Cá dentro é que está o pote

Penso que já não falta muito (e é esse o meu desejo) para que a maior parte dos países europeus olhe com olhos de ver o que se está a passar com esta crise do euro. As soluções para os países em dificuldades não avançam e a receita é somar austeridade à austeridade por uma razão muito simples: a Alemanha está a ganhar e a beneficiar muitíssimo com o arrastar da situação. As yields pedidas pelos investidores pela compra da sua dívida são tão baixas que, ontem, eram inferiores a zero. O desemprego baixou para percentagens irrelevantes. As maiores empresas registam lucros superiores a 70% desde há um ano. Suprimido calculistamente o salário mínimo há três anos, os vizinhos romenos, por exemplo, são contratados ao preço da chuva (400 € mensais + almoço) e ainda acham que fazem bom negócio. Desempregados e técnicos qualificados de países como Portugal oferecem-se para trabalhar por bom preço. As exportações de maquinaria, tecnologia e automóveis para os países emergentes (mercados tão grandes ou maiores do que o europeu) compensam a quebra nas exportações dentro do mercado único. Na verdade, tudo corre bem, para já, à Alemanha, o que não lhe dá qualquer incentivo a mudar de rumo. Concentrando todo o dinheiro, cabe-lhe ditar as regras. Em seu benefício também, nem Sarkozy ainda percebeu o engodo para que foi atraído, embora se tenha voluntariado para o isco. Merkel sabe desde o início, ou não conhecesse a história recente do seu país, que não lhe convém aparecer sozinha a liderar o processo.

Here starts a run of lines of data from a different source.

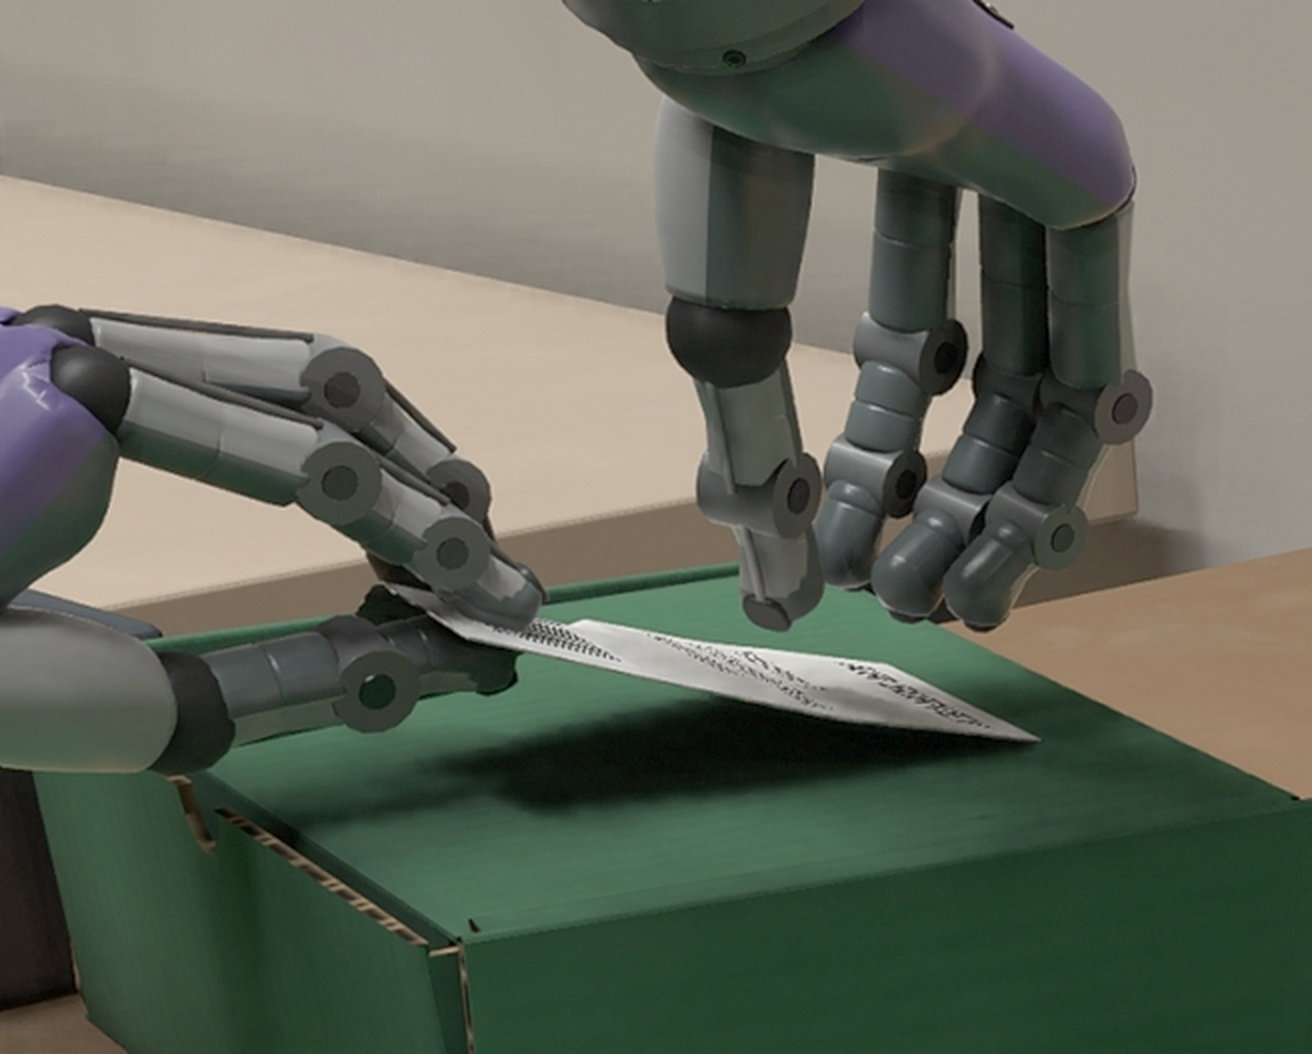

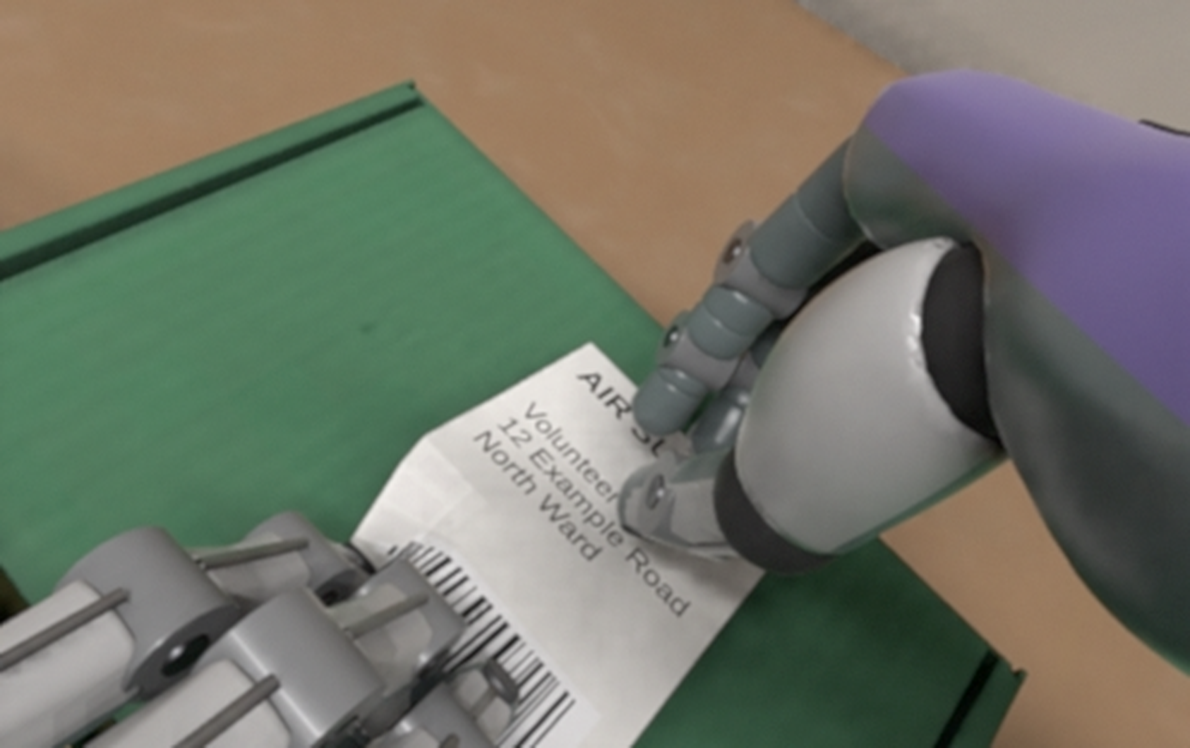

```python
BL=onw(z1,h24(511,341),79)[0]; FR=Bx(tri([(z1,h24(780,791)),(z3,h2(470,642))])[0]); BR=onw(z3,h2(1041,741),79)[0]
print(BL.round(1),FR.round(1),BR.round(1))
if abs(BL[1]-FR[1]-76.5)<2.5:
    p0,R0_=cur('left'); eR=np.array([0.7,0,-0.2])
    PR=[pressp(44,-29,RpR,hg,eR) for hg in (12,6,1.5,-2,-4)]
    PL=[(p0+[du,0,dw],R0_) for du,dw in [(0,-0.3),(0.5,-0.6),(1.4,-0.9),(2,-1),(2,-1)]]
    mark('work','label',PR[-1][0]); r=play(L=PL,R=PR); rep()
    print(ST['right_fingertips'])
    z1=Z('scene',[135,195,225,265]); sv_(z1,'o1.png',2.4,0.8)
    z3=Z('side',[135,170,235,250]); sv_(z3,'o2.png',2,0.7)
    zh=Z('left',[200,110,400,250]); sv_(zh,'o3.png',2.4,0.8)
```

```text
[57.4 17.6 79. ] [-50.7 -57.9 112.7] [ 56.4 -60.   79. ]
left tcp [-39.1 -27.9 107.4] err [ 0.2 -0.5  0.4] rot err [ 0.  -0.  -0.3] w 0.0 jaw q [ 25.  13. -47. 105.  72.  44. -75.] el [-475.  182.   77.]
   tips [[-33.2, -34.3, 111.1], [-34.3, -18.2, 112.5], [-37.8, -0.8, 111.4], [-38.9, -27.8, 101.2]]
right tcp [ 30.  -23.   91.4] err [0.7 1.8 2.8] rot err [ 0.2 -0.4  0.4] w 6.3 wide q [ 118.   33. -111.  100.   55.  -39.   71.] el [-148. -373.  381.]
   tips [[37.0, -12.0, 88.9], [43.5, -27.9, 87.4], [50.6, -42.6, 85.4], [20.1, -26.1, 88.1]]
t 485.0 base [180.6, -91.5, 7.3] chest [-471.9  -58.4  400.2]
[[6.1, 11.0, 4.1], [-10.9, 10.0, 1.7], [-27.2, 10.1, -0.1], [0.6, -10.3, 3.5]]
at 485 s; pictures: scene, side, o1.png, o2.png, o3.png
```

Hoje, já Mario Monti vem dizer que não pode ser apenas aquele duo a liderar e a decidir o futuro da Europa, excluindo países como o seu, uma economia forte, sob pena de se abrirem as hostilidades a nível externo, instigadas pelas que inevitavelmente se abrirão a nível interno (até um tecnocrata, desde que inteligente, não demora muito a sentir as necessidades e a força silenciosa dos governados). Outros países da zona euro com a corda na garganta, como a Espanha ou a Irlanda não podem por muito mais tempo limitar-se a cumprir as ordens de Berlim, para sua grande glória, enquanto as suas populações fogem, definham ou se violentam.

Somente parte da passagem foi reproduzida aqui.